In a TikTok video that's garnered over 134,000 views, user @adelelaresee says that a Chick-fil-A manager was adamant about enforcing a 5-sauce limit on a $60 order she placed with the fast-casual chain.

She recorded the manager on the phone in a clip and wrote in several text overlays: "Chik fila employees let me know is this protocol? Chik fila manager calls police on a 60$ order says we are only allowed 5 sauces. Don't go to chik fila on Eastern & Ione Lv, Nv."

According to the text, the incident took place at a store location in Henderson, Nevada..........

"Now we had a full order. We had two spicy chicken deluxe sandwiches, we had two macaroni and cheeses, we had a waffle fry, she got a salad, we had a thirty piece nugget, lot of food," the man in the video says.

The manager then allegedly told them that they would only get five sauces for the nuggets that they ordered "and that would be all." When they asked for more sauces, they claim the manager announced he would be enforcing the strict sauce-count policy moving forward, "starting with" the couple who recorded the video.

"He tried to put his hand in my food and grab it and tell me I'm gonna get a refund..." the TikToker says, before her partner adds that they were "rushing" and trying to get home to their kids so they could have a meal together.

They went on to say that they "didn't really get loud" with the manager and were simply asking for more sauce before the manager said that he was going to call the police on them.
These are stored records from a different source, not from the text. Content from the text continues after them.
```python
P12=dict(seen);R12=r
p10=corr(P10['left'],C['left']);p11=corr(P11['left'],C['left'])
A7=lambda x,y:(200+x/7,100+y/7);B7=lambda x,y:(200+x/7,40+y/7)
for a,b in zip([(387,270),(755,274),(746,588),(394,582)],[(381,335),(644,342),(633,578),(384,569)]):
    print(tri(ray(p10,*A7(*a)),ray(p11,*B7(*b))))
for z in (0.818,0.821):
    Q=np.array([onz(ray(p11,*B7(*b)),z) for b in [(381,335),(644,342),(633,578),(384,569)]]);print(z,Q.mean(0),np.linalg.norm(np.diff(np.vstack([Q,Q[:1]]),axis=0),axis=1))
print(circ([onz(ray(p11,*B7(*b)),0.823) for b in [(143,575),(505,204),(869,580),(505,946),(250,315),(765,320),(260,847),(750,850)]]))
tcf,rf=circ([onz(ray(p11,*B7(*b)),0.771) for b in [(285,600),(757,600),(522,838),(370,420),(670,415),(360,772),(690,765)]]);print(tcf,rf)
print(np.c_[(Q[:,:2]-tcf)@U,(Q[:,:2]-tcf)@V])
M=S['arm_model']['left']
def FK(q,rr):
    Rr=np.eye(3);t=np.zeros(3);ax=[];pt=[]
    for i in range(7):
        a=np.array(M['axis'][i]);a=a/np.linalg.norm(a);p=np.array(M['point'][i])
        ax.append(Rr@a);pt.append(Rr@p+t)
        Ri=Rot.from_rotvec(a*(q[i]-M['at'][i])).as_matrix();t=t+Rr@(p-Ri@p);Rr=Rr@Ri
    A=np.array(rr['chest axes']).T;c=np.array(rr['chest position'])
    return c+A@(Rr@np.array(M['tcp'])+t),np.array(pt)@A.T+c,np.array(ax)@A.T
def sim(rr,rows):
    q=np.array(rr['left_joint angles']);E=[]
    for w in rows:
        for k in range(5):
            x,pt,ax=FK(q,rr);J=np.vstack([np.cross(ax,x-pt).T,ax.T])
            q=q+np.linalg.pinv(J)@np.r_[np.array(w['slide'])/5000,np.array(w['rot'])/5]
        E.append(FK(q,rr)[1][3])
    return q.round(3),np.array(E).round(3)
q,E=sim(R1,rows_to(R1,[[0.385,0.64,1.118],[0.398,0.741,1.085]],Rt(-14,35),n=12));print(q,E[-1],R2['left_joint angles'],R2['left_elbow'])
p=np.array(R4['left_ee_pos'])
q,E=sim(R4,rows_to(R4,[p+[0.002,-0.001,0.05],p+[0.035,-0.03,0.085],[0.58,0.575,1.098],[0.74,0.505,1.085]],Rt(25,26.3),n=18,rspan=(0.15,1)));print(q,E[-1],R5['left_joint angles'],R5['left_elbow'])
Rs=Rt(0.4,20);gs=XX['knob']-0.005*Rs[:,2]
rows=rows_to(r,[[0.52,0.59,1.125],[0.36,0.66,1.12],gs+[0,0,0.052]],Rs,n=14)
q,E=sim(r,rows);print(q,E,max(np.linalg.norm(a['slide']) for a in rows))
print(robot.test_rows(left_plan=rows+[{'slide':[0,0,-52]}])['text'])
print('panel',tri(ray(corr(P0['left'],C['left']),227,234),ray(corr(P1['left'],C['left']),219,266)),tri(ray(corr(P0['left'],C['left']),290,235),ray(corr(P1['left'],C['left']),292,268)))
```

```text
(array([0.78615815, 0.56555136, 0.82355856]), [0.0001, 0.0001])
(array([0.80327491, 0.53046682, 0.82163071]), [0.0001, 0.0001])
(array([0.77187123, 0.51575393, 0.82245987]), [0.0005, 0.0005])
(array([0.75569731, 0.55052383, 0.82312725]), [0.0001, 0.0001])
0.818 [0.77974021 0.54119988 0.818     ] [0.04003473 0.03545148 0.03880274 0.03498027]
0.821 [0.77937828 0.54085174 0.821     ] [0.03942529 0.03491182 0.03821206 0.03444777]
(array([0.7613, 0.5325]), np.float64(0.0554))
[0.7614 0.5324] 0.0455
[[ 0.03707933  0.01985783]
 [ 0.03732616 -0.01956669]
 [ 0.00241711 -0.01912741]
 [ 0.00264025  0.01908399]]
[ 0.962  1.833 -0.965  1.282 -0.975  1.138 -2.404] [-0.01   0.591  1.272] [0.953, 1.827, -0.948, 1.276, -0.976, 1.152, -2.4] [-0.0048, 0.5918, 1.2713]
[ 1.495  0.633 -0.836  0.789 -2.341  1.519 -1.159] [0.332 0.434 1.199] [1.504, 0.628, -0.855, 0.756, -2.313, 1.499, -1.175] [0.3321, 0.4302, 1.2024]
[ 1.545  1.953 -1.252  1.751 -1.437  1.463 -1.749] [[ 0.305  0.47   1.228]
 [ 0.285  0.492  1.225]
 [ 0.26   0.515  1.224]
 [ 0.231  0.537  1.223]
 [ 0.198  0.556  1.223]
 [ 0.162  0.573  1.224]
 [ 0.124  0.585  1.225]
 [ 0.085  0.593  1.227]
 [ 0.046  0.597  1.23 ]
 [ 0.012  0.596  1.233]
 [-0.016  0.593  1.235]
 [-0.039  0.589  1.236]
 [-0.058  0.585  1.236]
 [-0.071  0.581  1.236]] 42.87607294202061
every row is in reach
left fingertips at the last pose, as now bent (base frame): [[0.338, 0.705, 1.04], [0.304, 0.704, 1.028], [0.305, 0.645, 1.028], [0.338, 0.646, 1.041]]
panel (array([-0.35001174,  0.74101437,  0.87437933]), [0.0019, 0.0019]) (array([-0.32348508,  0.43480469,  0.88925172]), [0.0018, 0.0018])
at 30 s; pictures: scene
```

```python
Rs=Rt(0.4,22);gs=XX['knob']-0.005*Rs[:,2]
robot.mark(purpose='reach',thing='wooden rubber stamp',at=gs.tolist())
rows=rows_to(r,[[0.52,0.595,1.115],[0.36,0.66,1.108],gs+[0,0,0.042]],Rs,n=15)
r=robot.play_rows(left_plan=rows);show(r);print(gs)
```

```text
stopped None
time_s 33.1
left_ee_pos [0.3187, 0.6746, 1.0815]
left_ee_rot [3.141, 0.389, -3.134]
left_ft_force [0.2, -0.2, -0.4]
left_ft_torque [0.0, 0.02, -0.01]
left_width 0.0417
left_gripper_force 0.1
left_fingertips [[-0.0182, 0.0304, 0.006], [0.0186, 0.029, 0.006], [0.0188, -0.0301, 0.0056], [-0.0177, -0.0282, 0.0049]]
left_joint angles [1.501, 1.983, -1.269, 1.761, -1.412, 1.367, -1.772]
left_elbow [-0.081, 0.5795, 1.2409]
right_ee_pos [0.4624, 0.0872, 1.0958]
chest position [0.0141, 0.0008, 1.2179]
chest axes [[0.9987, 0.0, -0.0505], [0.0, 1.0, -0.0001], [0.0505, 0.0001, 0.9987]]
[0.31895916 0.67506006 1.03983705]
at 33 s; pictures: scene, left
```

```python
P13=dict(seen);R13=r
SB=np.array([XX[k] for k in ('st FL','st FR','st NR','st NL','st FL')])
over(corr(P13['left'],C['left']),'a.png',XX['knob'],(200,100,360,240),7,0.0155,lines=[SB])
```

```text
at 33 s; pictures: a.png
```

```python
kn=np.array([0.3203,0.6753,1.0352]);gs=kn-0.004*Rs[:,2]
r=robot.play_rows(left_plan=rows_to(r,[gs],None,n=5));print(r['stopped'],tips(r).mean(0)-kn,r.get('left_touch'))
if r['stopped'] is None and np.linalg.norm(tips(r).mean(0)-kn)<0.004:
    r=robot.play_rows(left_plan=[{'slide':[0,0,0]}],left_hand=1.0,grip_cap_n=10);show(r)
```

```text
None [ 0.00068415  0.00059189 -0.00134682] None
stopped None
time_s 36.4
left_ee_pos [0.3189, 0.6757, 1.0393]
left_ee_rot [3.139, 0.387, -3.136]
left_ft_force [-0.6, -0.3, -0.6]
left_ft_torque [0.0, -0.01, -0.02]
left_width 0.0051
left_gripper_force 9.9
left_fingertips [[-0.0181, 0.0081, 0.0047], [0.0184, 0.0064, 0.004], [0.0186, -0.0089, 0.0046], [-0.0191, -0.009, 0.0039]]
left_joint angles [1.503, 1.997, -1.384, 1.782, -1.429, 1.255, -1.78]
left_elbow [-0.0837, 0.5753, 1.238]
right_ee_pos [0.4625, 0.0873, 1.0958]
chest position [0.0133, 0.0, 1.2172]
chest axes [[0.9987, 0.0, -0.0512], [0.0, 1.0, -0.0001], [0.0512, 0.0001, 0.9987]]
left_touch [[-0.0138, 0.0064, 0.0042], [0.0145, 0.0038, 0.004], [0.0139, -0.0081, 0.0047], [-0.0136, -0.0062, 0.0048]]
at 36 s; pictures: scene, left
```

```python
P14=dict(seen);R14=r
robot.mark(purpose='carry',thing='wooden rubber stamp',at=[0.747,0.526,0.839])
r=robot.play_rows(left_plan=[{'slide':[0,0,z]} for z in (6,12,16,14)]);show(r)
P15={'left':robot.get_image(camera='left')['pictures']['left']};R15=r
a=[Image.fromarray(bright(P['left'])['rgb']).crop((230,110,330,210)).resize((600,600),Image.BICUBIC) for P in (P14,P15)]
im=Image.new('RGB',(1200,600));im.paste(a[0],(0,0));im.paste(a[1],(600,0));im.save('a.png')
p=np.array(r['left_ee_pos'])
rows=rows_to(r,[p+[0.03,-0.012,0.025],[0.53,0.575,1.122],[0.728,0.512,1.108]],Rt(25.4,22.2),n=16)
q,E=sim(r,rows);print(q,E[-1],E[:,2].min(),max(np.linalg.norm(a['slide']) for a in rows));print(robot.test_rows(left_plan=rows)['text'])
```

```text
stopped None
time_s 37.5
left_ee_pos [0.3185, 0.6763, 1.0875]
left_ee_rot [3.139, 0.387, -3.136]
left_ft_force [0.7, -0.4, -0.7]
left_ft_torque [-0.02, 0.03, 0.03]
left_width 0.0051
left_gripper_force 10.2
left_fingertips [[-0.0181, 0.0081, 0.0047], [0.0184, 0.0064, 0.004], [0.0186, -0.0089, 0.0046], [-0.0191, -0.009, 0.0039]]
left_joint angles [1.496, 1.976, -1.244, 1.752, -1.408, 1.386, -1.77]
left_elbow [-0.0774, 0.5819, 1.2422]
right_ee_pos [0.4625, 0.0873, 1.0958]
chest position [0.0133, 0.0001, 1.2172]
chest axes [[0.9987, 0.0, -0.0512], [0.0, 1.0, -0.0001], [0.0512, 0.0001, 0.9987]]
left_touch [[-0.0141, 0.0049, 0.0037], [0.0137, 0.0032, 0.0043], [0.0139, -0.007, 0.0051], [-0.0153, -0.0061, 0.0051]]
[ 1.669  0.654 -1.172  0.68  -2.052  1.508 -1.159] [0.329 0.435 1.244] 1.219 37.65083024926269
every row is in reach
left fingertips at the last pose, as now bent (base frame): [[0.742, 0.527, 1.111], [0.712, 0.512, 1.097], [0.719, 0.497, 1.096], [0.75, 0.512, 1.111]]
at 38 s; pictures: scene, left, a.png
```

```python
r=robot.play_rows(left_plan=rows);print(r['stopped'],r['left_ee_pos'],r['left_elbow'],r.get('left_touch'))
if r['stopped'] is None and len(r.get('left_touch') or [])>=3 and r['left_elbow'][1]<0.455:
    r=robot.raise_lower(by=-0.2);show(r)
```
However, they say another employee gave them more Chick-fil-A sauce while the manager was on the phone with local authorities explaining the sauce conundrum...........

 
You wanna know why CFA is better? Consistency. The Popeyes sandwich is superior when done right. But half the time it isn’t. You end up with that rubber section that just feels gross and makes me stop eating.

Never had that at CFA. You just get a solid sandwich made the same way every time.
 
You wanna know why CFA is better? Consistency. The Popeyes sandwich is superior when done right. But half the time it isn’t. You end up with that rubber section that just feels gross and makes me stop eating.

Never had that at CFA. You just get a solid sandwich made the same way every time.
Lol, good thing I've never eaten at or will never eat at cfa...
 
You wanna know why CFA is better? Consistency. The Popeyes sandwich is superior when done right. But half the time it isn’t. You end up with that rubber section that just feels gross and makes me stop eating.

Never had that at CFA. You just get a solid sandwich made the same way every time.
So growing up in NO one develops a 6th sense about finding good/great food in ramshackle locations
This was a skill that I found very useful on tour - I could usually spot a good, homey place off the beaten path
When I moved to Texas I had to recalibrate- I had to learn how to find hidden gems in strip malls bc seemingly that’s the only architectural style allowed
But those gems were there - the human spirit is indomitable - it will create beauty even in the most drab locations
Of course not every discovery is going to reveal winsomeness, but it’s a gamble worth taking
If someone doesn’t want to discover beauty, there’s always Olive Garden and I suppose that’s fine; but I’ll always take that chance for the sublime bc that’s how I know I’m alive
 
So growing up in NO one develops a 6th sense about finding good/great food in ramshackle locations
This was a skill that I found very useful on tour - I could usually spot a good, homey place off the beaten path
When I moved to Texas I had to recalibrate- I had to learn how to find hidden gems in strip malls bc seemingly that’s the only architectural style allowed
But those gems were there - the human spirit is indomitable - it will create beauty even in the most drab locations
Of course not every discovery is going to reveal winsomeness, but it’s a gamble worth taking
If someone doesn’t want to discover beauty, there’s always Olive Garden and I suppose that’s fine; but I’ll always take that chance for the sublime bc that’s how I know I’m alive
While true, I think it largely depends on where you're at and what's readily available. Like, where I live, there are those places with that sublime experience, most of those smaller, standalone places here have actually been pretty crummy experiences. Not many stand out here. I'm spoiled a bit though because I knew where those gems were in Lafayette before I move to NOVA.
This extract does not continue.